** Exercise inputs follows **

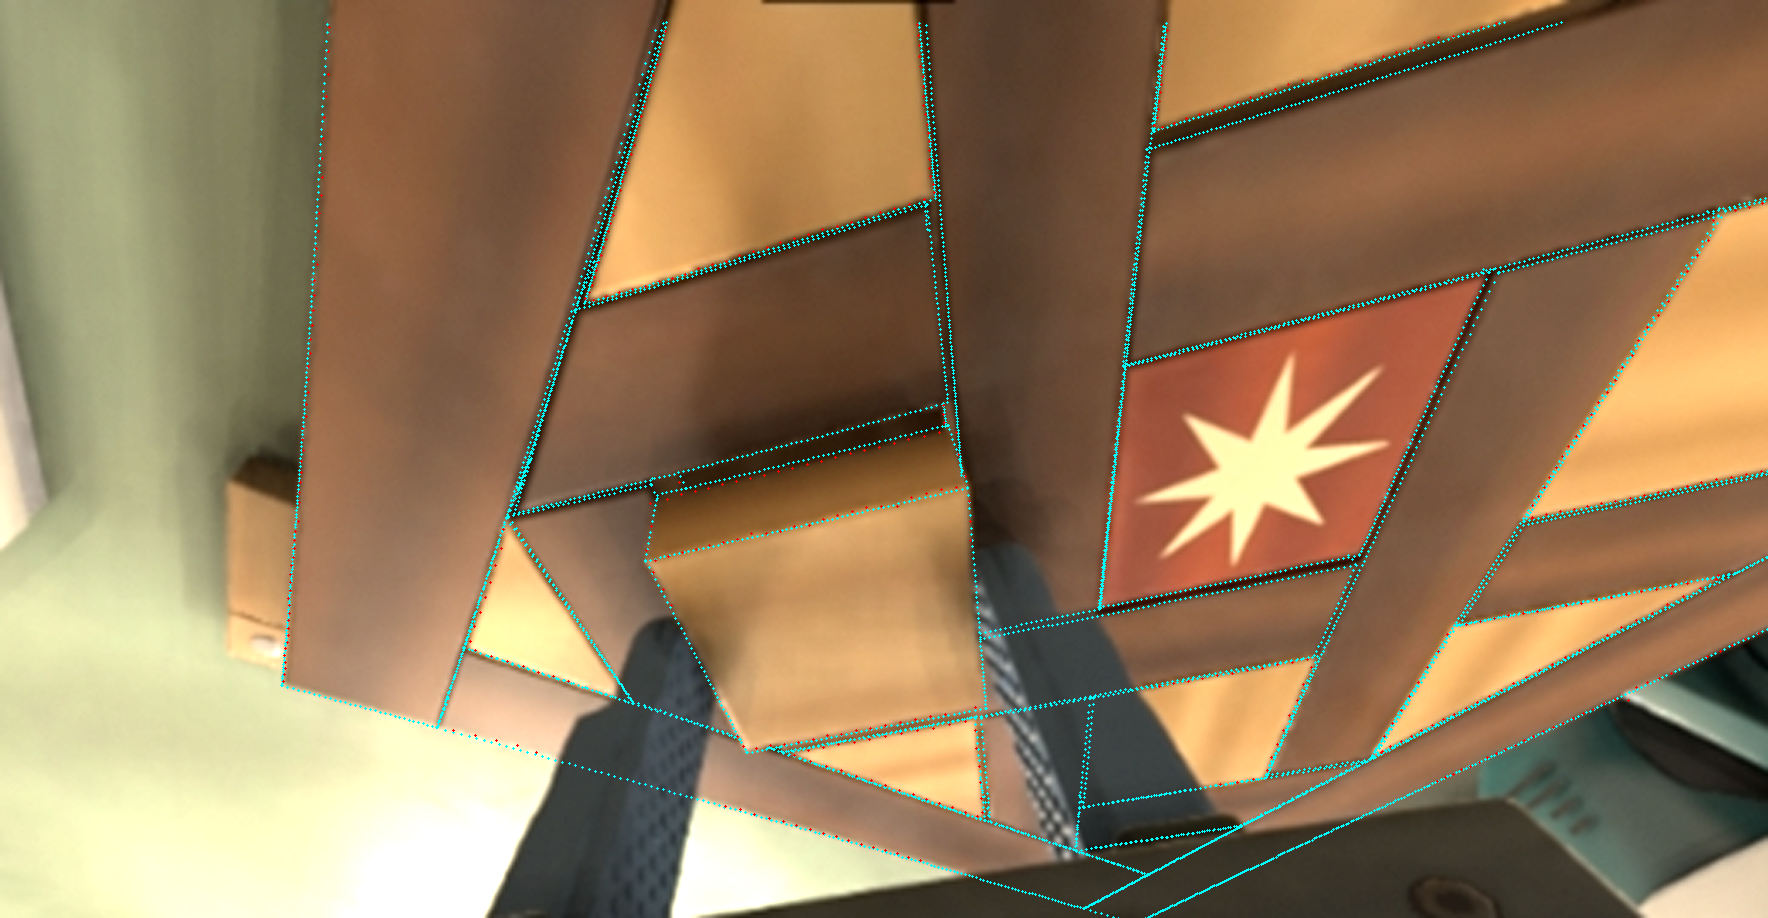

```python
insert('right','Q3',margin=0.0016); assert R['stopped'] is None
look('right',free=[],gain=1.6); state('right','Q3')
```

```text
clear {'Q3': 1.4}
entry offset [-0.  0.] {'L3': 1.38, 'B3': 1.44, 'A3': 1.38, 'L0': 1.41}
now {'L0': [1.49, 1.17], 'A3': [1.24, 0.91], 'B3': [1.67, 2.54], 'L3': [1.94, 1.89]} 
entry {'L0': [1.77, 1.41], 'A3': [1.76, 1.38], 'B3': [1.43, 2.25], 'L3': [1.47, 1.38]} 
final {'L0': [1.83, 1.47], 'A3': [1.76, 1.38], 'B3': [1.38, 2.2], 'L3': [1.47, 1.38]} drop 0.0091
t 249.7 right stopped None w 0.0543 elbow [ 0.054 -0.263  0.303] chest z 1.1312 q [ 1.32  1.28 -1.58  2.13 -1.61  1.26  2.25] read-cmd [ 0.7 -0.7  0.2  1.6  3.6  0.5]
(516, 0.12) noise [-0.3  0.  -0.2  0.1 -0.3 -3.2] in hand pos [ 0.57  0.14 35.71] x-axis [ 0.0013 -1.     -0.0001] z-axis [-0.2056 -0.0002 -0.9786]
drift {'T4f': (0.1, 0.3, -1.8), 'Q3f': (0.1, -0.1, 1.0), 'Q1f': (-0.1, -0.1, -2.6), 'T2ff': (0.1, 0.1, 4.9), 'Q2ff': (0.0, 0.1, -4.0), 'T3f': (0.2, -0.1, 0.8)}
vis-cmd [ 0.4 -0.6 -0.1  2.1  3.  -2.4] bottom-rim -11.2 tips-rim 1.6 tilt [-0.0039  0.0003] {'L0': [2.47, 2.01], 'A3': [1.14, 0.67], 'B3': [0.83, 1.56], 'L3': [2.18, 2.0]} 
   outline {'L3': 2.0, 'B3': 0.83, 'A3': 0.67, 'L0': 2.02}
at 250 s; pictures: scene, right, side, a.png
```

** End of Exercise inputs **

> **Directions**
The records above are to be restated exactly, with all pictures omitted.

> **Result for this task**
```python
insert('right','Q3',margin=0.0016); assert R['stopped'] is None
look('right',free=[],gain=1.6); state('right','Q3')
```

```text
clear {'Q3': 1.4}
entry offset [-0.  0.] {'L3': 1.38, 'B3': 1.44, 'A3': 1.38, 'L0': 1.41}
now {'L0': [1.49, 1.17], 'A3': [1.24, 0.91], 'B3': [1.67, 2.54], 'L3': [1.94, 1.89]} 
entry {'L0': [1.77, 1.41], 'A3': [1.76, 1.38], 'B3': [1.43, 2.25], 'L3': [1.47, 1.38]} 
final {'L0': [1.83, 1.47], 'A3': [1.76, 1.38], 'B3': [1.38, 2.2], 'L3': [1.47, 1.38]} drop 0.0091
t 249.7 right stopped None w 0.0543 elbow [ 0.054 -0.263  0.303] chest z 1.1312 q [ 1.32  1.28 -1.58  2.13 -1.61  1.26  2.25] read-cmd [ 0.7 -0.7  0.2  1.6  3.6  0.5]
(516, 0.12) noise [-0.3  0.  -0.2  0.1 -0.3 -3.2] in hand pos [ 0.57  0.14 35.71] x-axis [ 0.0013 -1.     -0.0001] z-axis [-0.2056 -0.0002 -0.9786]
drift {'T4f': (0.1, 0.3, -1.8), 'Q3f': (0.1, -0.1, 1.0), 'Q1f': (-0.1, -0.1, -2.6), 'T2ff': (0.1, 0.1, 4.9), 'Q2ff': (0.0, 0.1, -4.0), 'T3f': (0.2, -0.1, 0.8)}
vis-cmd [ 0.4 -0.6 -0.1  2.1  3.  -2.4] bottom-rim -11.2 tips-rim 1.6 tilt [-0.0039  0.0003] {'L0': [2.47, 2.01], 'A3': [1.14, 0.67], 'B3': [0.83, 1.56], 'L3': [2.18, 2.0]} 
   outline {'L3': 2.0, 'B3': 0.83, 'A3': 0.67, 'L0': 2.02}
at 250 s; pictures: scene, right, side, a.png
```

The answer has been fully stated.